As disabled U.S. military veterans return home, they often face the challenge of adapting to a new home and finding ways to cope with their surroundings. In order to better serve the returning soldiers, Clark Reality Capital commissioned Michael Graves & Associates (MGA) to design the “Wounded Warrior Home Project.” In conjunction with IDEO, Graves has designed a complete residential environment for physically impaired veterans. The single-family prototype homes provide everything from adjustable height kitchen counter-tops to easy-access rooms and closets, creating a comfortable environment for the physical and emotional needs of the soldiers.
Text provided by Michael Graves & Associates:
The design of these prototypes provides for the needs of a varied group of soldiers who have been injured and/or adversely affected by their military service. Universal design principles are utilized to serve soldiers with varying conditions including but not limited to paralysis, blindness, loss of limbs, and/or post-traumatic stress disorder. Two houses will be built in 2011, opening on November 30, 2011.
There are twenty additional sites on Fort Belvoir that are planned for Wounded Warriors Homes, with hundreds of additional sites located on military bases across the country. Clark and MGA hope the project will contribute to a national dialogue about our need to properly serve those who have served our country. In addition, each house will function as a design laboratory, whose progress will improve the lives of soldiers, as well as the general aging American population.
MGA, for its part, brings to the project everything it’s learned in 47 years of product and building design. Extensive in-studio research insures that every sliding door, toothbrush, and Smartphone-controlled air conditioner in the Wounded Warrior Homes works the way it’s supposed to. At the same, Graves’ original visual sensibility gives the houses and everything in them an elegance and style usually missing in the patient-care space.
Everywhere, the architecture and design of the homes demonstrates a unique insight into the lives of those with limited mobility—and the reason why is simple: it was all created by someone who knows the challenges that people with special needs have to face.
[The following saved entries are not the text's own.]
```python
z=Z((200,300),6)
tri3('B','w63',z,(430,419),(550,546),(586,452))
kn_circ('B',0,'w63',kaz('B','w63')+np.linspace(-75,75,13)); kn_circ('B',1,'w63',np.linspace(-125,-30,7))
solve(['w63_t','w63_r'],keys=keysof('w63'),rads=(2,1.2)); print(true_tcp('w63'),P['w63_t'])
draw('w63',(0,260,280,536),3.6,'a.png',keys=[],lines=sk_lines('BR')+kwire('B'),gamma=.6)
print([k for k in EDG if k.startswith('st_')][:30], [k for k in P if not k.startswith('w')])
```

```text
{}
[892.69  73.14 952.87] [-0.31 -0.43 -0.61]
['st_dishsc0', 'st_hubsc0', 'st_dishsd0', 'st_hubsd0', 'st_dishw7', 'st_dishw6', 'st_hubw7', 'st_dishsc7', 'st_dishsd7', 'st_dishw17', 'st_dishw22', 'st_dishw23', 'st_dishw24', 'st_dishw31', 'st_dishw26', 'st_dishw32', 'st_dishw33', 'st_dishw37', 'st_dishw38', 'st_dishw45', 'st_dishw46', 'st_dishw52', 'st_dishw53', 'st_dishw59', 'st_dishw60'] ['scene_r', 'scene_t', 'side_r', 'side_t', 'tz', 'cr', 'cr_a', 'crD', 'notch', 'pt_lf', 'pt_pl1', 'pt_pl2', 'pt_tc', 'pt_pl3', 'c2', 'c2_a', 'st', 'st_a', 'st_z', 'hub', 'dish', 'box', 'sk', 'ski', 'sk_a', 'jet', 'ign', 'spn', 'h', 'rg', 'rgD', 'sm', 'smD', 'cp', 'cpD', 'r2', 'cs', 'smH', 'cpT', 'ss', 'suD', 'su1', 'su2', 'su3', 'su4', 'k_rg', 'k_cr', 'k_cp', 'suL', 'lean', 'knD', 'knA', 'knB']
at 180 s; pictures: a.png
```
Michael’s struggled with them for eight years, and much of his recent work has been devoted to designing newer and better everyday products that are as beautiful as they are easy to use.
IDEO conducted in-depth interviews and observations of 10 civilians and 20 injured soldiers in order to gain a deep understanding of how disabled active duty service members resume civilian life. Listening to the stories of veterans and their families, IDEO realized that there isn’t one collective experience, but rather “seven dualities or contrasts” that define the complex needs of these soldiers.
These dualities are identified as ”well-defined, undefined spaces”, ”mobile roots”, “inside out, outside in”, visible & invisible security”, ”social privacy”, “uniquely normal” and “old self, new self”.